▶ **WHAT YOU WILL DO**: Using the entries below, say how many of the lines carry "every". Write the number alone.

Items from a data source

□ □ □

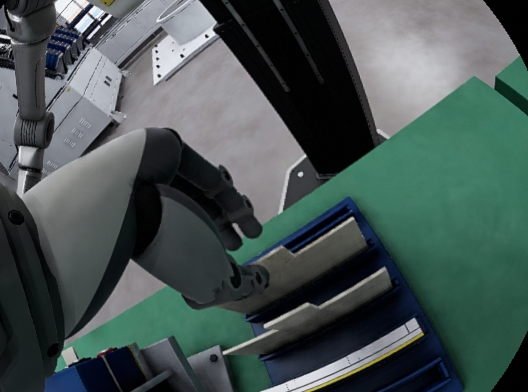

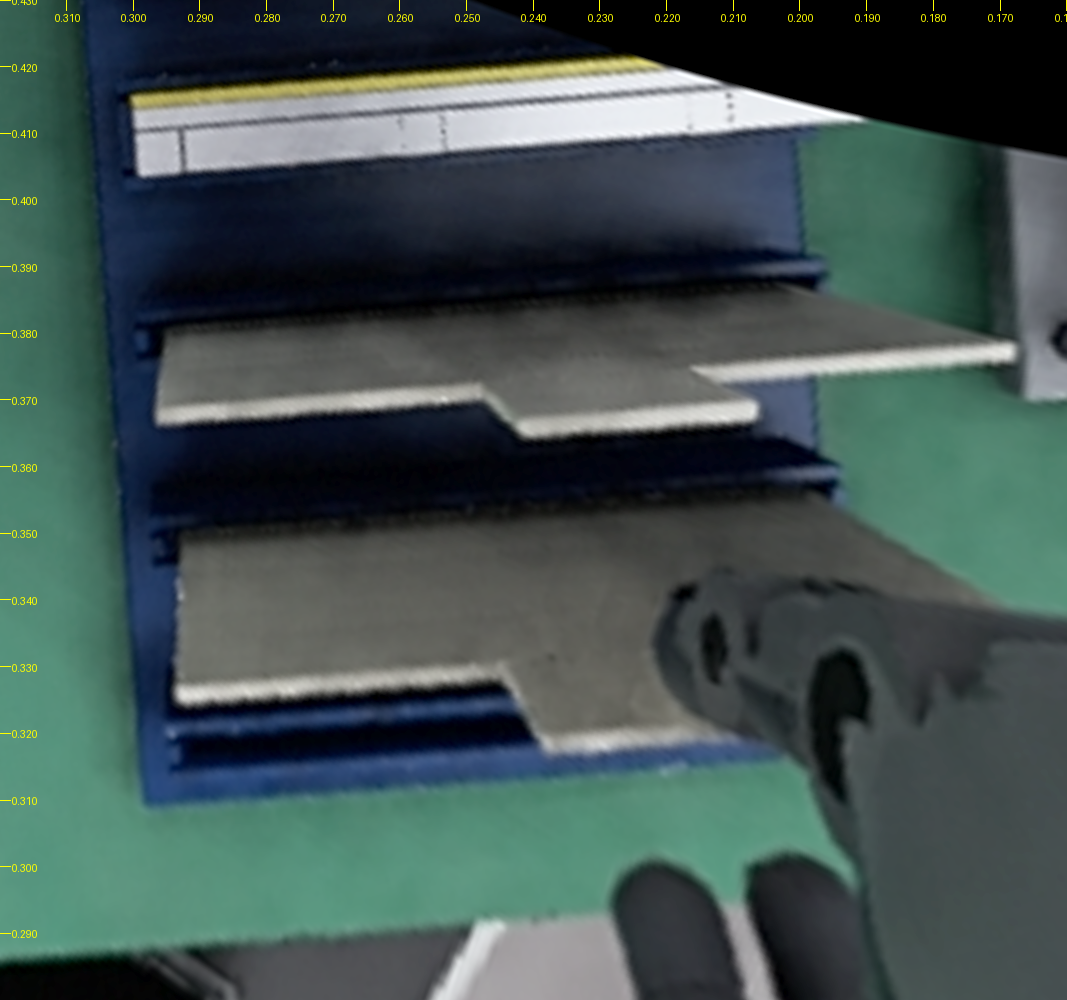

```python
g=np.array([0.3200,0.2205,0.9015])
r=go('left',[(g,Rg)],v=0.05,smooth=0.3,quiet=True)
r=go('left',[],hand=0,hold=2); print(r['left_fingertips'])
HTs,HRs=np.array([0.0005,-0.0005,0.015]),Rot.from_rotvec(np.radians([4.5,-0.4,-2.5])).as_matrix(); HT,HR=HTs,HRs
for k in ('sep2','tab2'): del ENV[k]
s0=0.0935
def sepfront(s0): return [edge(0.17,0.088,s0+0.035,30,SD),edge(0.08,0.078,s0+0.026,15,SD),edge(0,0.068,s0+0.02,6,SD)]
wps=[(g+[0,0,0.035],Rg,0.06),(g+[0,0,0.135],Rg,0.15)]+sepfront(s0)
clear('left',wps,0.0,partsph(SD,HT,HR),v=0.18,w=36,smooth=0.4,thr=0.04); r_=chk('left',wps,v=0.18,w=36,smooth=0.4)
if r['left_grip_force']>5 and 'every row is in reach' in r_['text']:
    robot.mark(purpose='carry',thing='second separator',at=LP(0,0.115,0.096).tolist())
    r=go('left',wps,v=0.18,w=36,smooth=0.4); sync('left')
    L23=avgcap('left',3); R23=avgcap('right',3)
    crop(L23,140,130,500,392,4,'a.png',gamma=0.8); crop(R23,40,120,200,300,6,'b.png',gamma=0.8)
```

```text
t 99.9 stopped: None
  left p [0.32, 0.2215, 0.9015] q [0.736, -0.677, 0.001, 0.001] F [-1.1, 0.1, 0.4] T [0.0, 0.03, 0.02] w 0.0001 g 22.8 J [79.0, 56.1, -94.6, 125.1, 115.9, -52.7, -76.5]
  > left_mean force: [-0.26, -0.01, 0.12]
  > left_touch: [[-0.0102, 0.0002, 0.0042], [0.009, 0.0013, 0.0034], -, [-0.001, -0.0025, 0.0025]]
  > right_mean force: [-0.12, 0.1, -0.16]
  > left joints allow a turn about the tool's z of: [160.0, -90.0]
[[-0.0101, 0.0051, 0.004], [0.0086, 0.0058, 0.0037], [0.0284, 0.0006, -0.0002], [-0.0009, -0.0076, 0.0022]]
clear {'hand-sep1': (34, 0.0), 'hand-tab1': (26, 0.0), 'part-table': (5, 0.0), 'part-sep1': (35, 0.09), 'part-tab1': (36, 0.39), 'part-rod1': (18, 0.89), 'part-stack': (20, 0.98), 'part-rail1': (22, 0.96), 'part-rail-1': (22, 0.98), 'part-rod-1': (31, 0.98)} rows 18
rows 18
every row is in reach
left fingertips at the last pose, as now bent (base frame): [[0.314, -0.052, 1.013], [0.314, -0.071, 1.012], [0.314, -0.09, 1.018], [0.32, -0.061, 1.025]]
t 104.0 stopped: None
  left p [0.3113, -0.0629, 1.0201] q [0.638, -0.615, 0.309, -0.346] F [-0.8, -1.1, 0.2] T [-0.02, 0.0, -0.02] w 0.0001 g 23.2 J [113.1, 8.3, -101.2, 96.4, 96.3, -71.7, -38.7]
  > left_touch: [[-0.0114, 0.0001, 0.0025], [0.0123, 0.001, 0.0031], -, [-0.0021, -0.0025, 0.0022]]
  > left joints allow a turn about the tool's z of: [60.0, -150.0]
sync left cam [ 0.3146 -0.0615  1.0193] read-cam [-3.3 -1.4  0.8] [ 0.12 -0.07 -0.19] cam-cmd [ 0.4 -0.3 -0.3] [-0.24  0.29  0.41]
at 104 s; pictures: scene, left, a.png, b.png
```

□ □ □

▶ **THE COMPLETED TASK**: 2